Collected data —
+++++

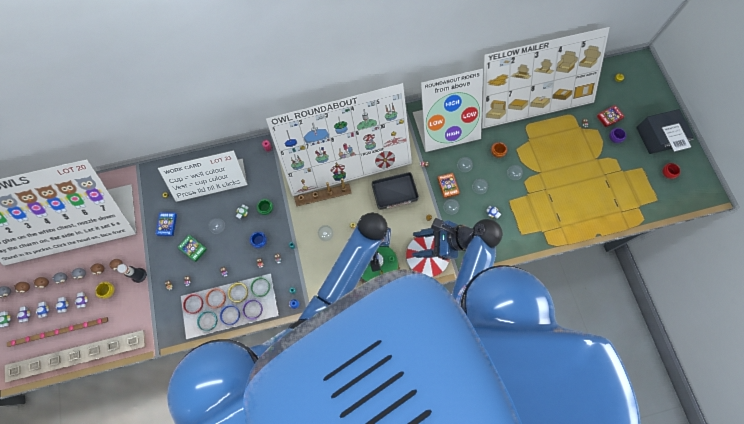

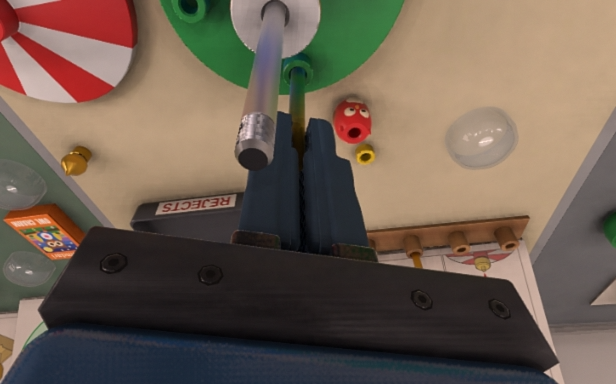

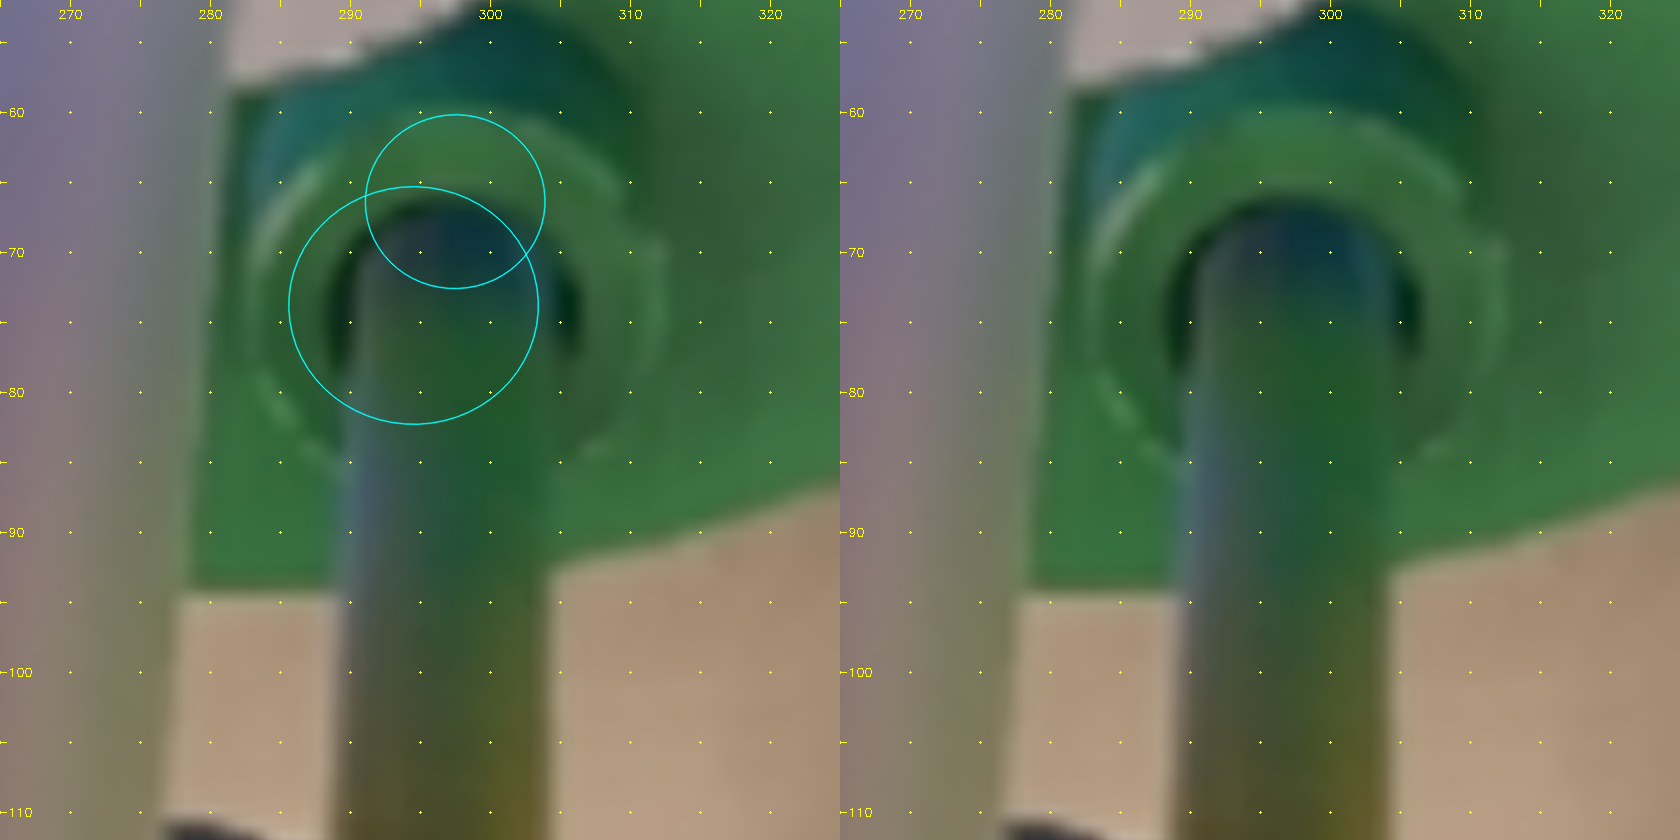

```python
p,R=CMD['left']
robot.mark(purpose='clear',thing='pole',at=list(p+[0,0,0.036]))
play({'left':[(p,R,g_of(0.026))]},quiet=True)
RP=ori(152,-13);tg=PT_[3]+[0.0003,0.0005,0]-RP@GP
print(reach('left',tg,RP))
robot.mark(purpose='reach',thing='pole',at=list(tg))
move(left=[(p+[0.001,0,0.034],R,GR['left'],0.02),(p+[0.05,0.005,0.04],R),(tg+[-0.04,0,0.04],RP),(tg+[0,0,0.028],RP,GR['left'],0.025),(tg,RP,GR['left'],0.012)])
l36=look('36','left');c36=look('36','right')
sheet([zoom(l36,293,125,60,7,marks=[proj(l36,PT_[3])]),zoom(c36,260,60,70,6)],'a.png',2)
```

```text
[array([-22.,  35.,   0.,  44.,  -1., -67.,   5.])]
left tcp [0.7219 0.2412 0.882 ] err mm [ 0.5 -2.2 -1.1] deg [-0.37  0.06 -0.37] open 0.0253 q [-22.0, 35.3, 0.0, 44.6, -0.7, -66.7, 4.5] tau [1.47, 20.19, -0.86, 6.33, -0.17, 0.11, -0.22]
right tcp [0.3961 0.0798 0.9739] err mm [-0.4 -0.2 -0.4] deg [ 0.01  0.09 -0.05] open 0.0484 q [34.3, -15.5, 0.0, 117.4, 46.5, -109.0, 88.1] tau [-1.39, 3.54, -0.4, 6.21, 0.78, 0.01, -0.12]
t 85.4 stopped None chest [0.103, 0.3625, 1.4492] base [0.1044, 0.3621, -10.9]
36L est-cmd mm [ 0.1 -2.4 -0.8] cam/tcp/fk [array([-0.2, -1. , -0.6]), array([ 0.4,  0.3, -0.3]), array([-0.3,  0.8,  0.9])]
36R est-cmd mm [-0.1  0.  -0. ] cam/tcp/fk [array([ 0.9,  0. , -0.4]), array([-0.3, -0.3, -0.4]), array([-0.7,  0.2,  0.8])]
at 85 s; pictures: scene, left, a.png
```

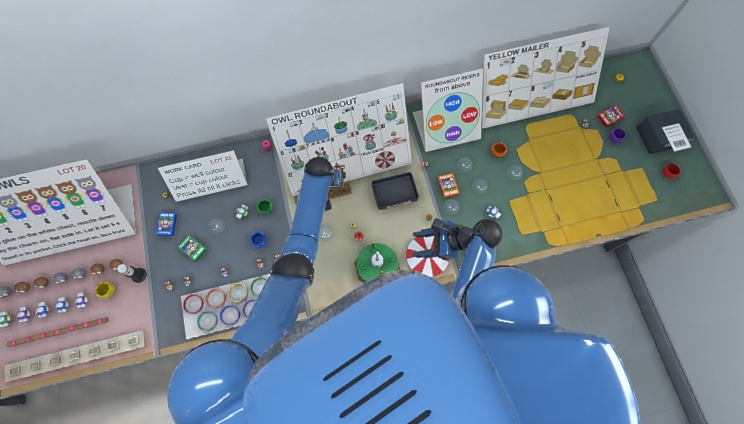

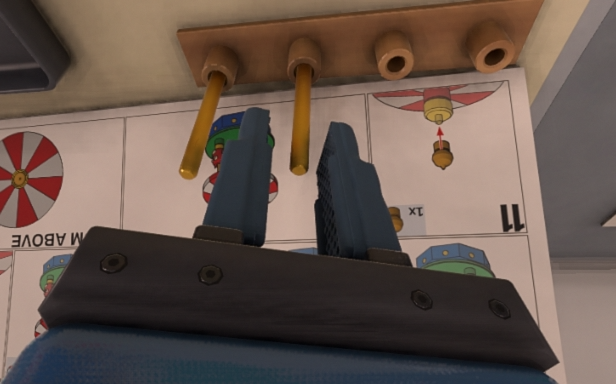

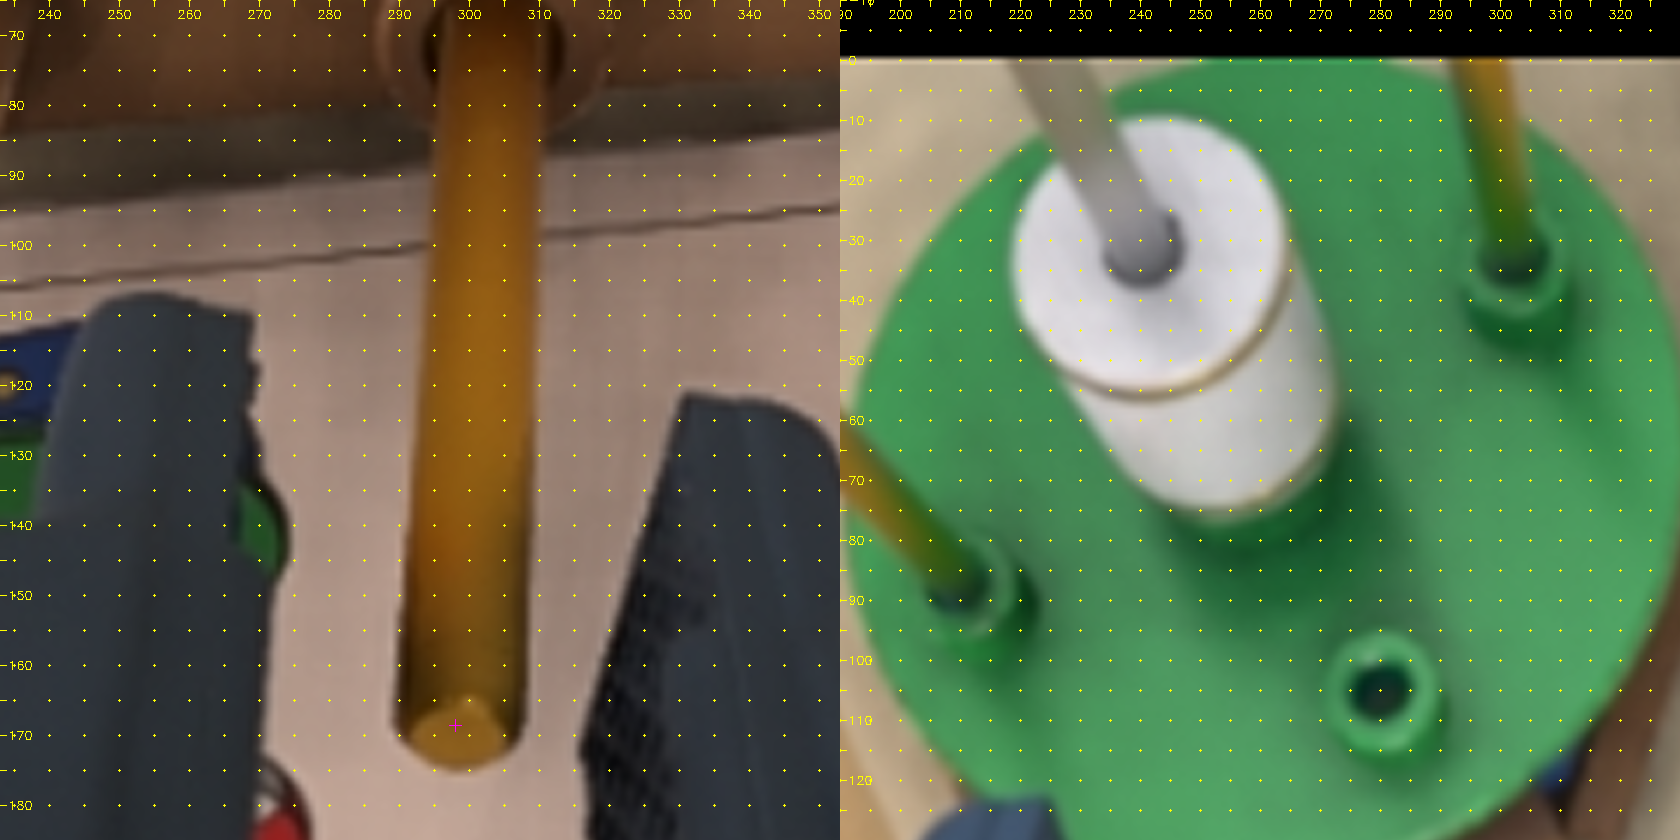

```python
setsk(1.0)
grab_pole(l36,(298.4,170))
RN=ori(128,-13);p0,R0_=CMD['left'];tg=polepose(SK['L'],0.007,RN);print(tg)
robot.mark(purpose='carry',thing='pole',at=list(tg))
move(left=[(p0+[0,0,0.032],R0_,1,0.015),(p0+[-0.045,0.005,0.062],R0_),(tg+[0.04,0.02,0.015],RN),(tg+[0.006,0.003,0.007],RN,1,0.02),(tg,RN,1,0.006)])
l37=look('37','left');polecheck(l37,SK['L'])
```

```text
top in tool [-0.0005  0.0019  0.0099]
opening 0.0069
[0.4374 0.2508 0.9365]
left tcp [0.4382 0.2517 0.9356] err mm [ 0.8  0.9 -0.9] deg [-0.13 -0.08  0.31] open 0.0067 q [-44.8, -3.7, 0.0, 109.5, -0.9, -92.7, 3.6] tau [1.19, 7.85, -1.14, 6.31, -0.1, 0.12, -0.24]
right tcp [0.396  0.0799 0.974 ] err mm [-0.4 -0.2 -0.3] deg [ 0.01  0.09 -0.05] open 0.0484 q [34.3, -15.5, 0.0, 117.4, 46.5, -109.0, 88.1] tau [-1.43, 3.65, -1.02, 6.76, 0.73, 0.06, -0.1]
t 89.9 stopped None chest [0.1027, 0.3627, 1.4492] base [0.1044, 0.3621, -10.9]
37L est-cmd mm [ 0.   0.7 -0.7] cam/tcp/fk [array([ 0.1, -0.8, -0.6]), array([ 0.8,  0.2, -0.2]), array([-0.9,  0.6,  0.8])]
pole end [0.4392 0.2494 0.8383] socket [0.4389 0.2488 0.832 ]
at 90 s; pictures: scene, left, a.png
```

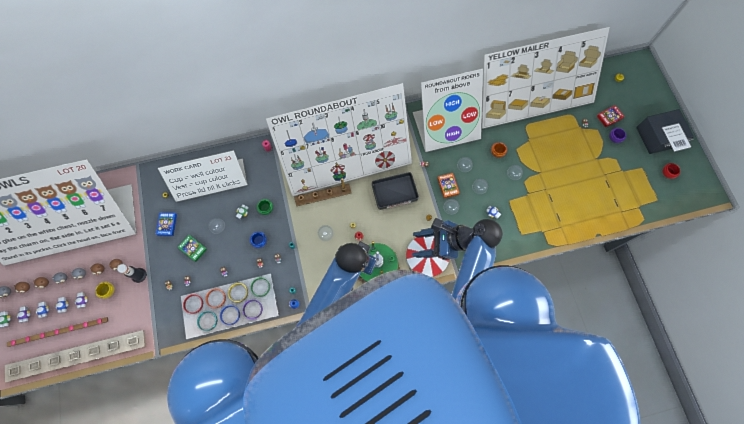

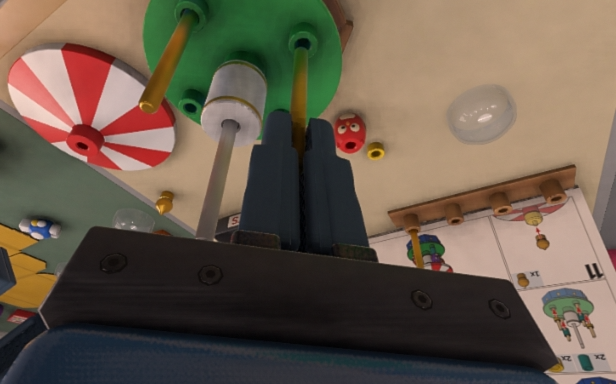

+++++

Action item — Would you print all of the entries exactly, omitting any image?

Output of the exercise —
```python
p,R=CMD['left']
robot.mark(purpose='clear',thing='pole',at=list(p+[0,0,0.036]))
play({'left':[(p,R,g_of(0.026))]},quiet=True)
RP=ori(152,-13);tg=PT_[3]+[0.0003,0.0005,0]-RP@GP
print(reach('left',tg,RP))
robot.mark(purpose='reach',thing='pole',at=list(tg))
move(left=[(p+[0.001,0,0.034],R,GR['left'],0.02),(p+[0.05,0.005,0.04],R),(tg+[-0.04,0,0.04],RP),(tg+[0,0,0.028],RP,GR['left'],0.025),(tg,RP,GR['left'],0.012)])
l36=look('36','left');c36=look('36','right')
sheet([zoom(l36,293,125,60,7,marks=[proj(l36,PT_[3])]),zoom(c36,260,60,70,6)],'a.png',2)
```

```text
[array([-22.,  35.,   0.,  44.,  -1., -67.,   5.])]
left tcp [0.7219 0.2412 0.882 ] err mm [ 0.5 -2.2 -1.1] deg [-0.37  0.06 -0.37] open 0.0253 q [-22.0, 35.3, 0.0, 44.6, -0.7, -66.7, 4.5] tau [1.47, 20.19, -0.86, 6.33, -0.17, 0.11, -0.22]
right tcp [0.3961 0.0798 0.9739] err mm [-0.4 -0.2 -0.4] deg [ 0.01  0.09 -0.05] open 0.0484 q [34.3, -15.5, 0.0, 117.4, 46.5, -109.0, 88.1] tau [-1.39, 3.54, -0.4, 6.21, 0.78, 0.01, -0.12]
t 85.4 stopped None chest [0.103, 0.3625, 1.4492] base [0.1044, 0.3621, -10.9]
36L est-cmd mm [ 0.1 -2.4 -0.8] cam/tcp/fk [array([-0.2, -1. , -0.6]), array([ 0.4,  0.3, -0.3]), array([-0.3,  0.8,  0.9])]
36R est-cmd mm [-0.1  0.  -0. ] cam/tcp/fk [array([ 0.9,  0. , -0.4]), array([-0.3, -0.3, -0.4]), array([-0.7,  0.2,  0.8])]
at 85 s; pictures: scene, left, a.png
```




```python
setsk(1.0)
grab_pole(l36,(298.4,170))
RN=ori(128,-13);p0,R0_=CMD['left'];tg=polepose(SK['L'],0.007,RN);print(tg)
robot.mark(purpose='carry',thing='pole',at=list(tg))
move(left=[(p0+[0,0,0.032],R0_,1,0.015),(p0+[-0.045,0.005,0.062],R0_),(tg+[0.04,0.02,0.015],RN),(tg+[0.006,0.003,0.007],RN,1,0.02),(tg,RN,1,0.006)])
l37=look('37','left');polecheck(l37,SK['L'])
```

```text
top in tool [-0.0005  0.0019  0.0099]
opening 0.0069
[0.4374 0.2508 0.9365]
left tcp [0.4382 0.2517 0.9356] err mm [ 0.8  0.9 -0.9] deg [-0.13 -0.08  0.31] open 0.0067 q [-44.8, -3.7, 0.0, 109.5, -0.9, -92.7, 3.6] tau [1.19, 7.85, -1.14, 6.31, -0.1, 0.12, -0.24]
right tcp [0.396  0.0799 0.974 ] err mm [-0.4 -0.2 -0.3] deg [ 0.01  0.09 -0.05] open 0.0484 q [34.3, -15.5, 0.0, 117.4, 46.5, -109.0, 88.1] tau [-1.43, 3.65, -1.02, 6.76, 0.73, 0.06, -0.1]
t 89.9 stopped None chest [0.1027, 0.3627, 1.4492] base [0.1044, 0.3621, -10.9]
37L est-cmd mm [ 0.   0.7 -0.7] cam/tcp/fk [array([ 0.1, -0.8, -0.6]), array([ 0.8,  0.2, -0.2]), array([-0.9,  0.6,  0.8])]
pole end [0.4392 0.2494 0.8383] socket [0.4389 0.2488 0.832 ]
at 90 s; pictures: scene, left, a.png
```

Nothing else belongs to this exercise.